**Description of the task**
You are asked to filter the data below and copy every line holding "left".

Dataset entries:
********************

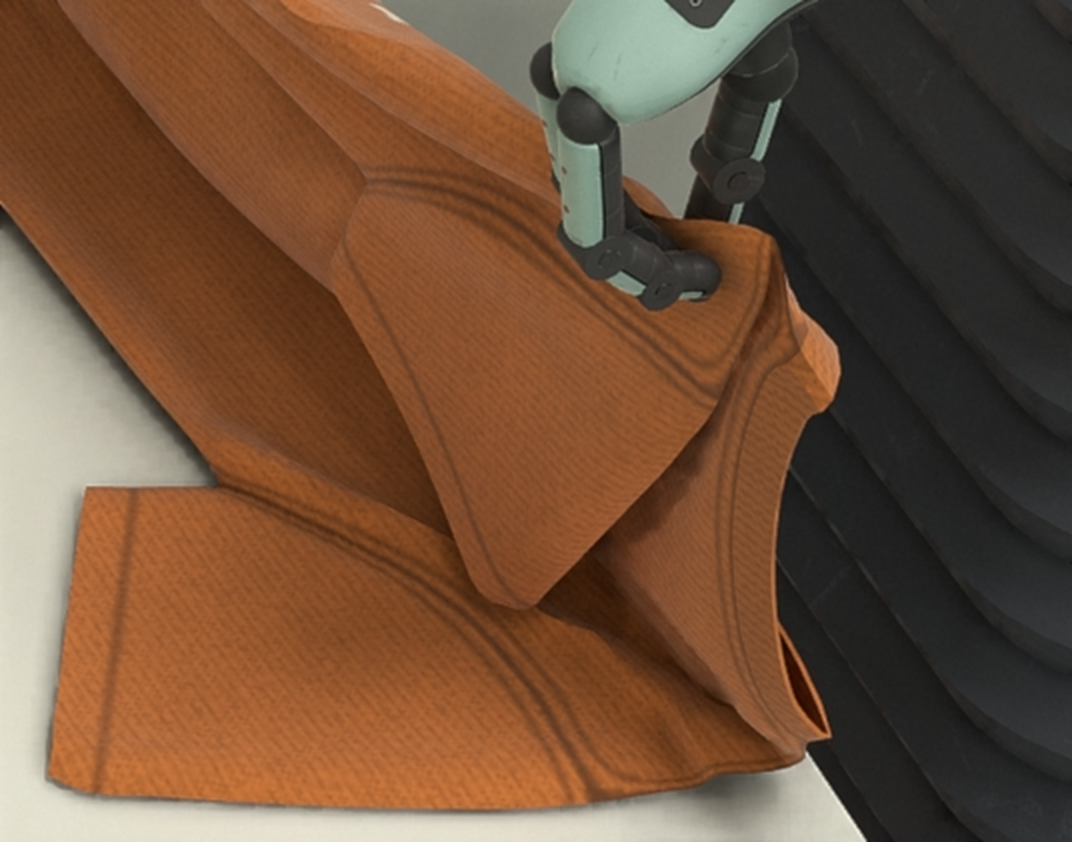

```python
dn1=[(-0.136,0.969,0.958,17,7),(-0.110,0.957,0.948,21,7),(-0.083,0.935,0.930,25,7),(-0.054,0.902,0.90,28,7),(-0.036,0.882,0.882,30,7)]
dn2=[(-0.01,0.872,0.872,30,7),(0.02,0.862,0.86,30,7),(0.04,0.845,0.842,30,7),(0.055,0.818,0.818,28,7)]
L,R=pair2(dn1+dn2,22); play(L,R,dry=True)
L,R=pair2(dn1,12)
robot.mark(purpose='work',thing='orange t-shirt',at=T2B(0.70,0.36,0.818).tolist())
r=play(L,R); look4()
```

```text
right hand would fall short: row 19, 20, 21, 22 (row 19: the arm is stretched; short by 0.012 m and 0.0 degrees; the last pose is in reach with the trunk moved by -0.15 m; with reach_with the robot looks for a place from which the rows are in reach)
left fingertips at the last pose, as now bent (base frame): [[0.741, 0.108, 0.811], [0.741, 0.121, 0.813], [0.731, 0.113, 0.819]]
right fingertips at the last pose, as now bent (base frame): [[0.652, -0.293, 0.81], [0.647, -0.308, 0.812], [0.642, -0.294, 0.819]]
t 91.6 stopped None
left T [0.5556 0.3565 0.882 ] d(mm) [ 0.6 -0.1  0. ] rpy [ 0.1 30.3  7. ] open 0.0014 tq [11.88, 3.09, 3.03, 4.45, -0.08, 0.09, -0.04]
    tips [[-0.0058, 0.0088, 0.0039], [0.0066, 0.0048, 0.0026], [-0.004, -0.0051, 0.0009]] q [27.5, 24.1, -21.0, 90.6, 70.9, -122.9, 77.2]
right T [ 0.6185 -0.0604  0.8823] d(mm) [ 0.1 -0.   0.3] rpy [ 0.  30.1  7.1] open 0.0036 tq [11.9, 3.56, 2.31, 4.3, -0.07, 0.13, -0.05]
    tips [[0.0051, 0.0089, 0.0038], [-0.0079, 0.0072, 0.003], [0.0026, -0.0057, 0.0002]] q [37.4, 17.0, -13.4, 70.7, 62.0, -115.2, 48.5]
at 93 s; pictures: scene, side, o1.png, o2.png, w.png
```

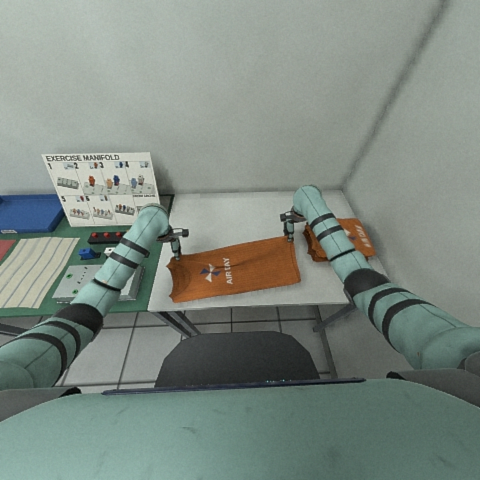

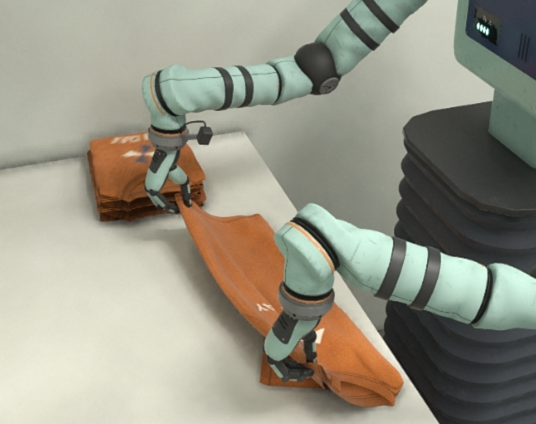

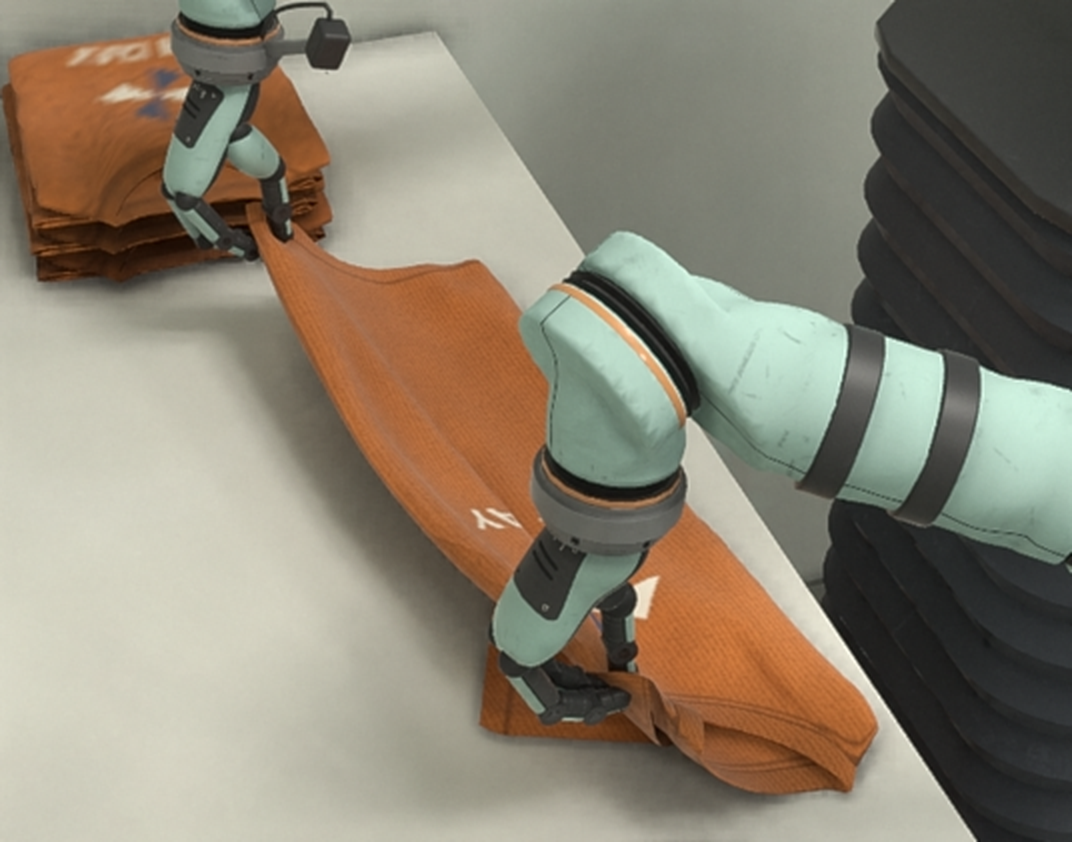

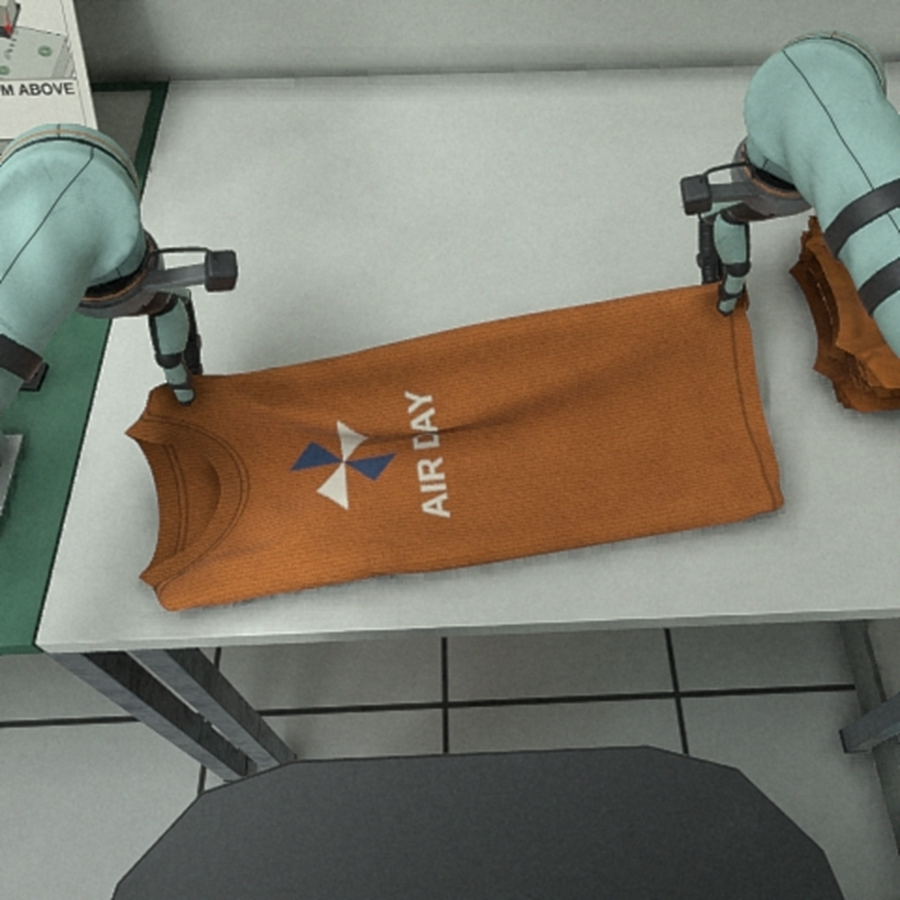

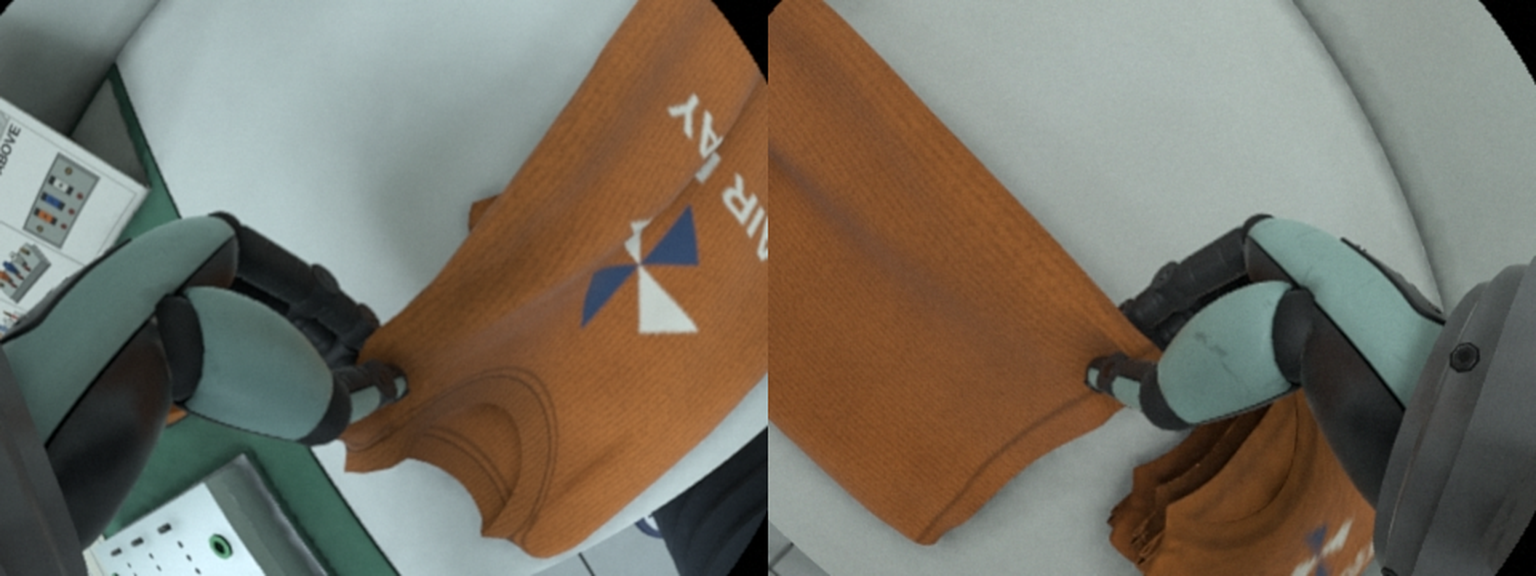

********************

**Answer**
left fingertips at the last pose, as now bent (base frame): [[0.741, 0.108, 0.811], [0.741, 0.121, 0.813], [0.731, 0.113, 0.819]]
left T [0.5556 0.3565 0.882 ] d(mm) [ 0.6 -0.1  0. ] rpy [ 0.1 30.3  7. ] open 0.0014 tq [11.88, 3.09, 3.03, 4.45, -0.08, 0.09, -0.04]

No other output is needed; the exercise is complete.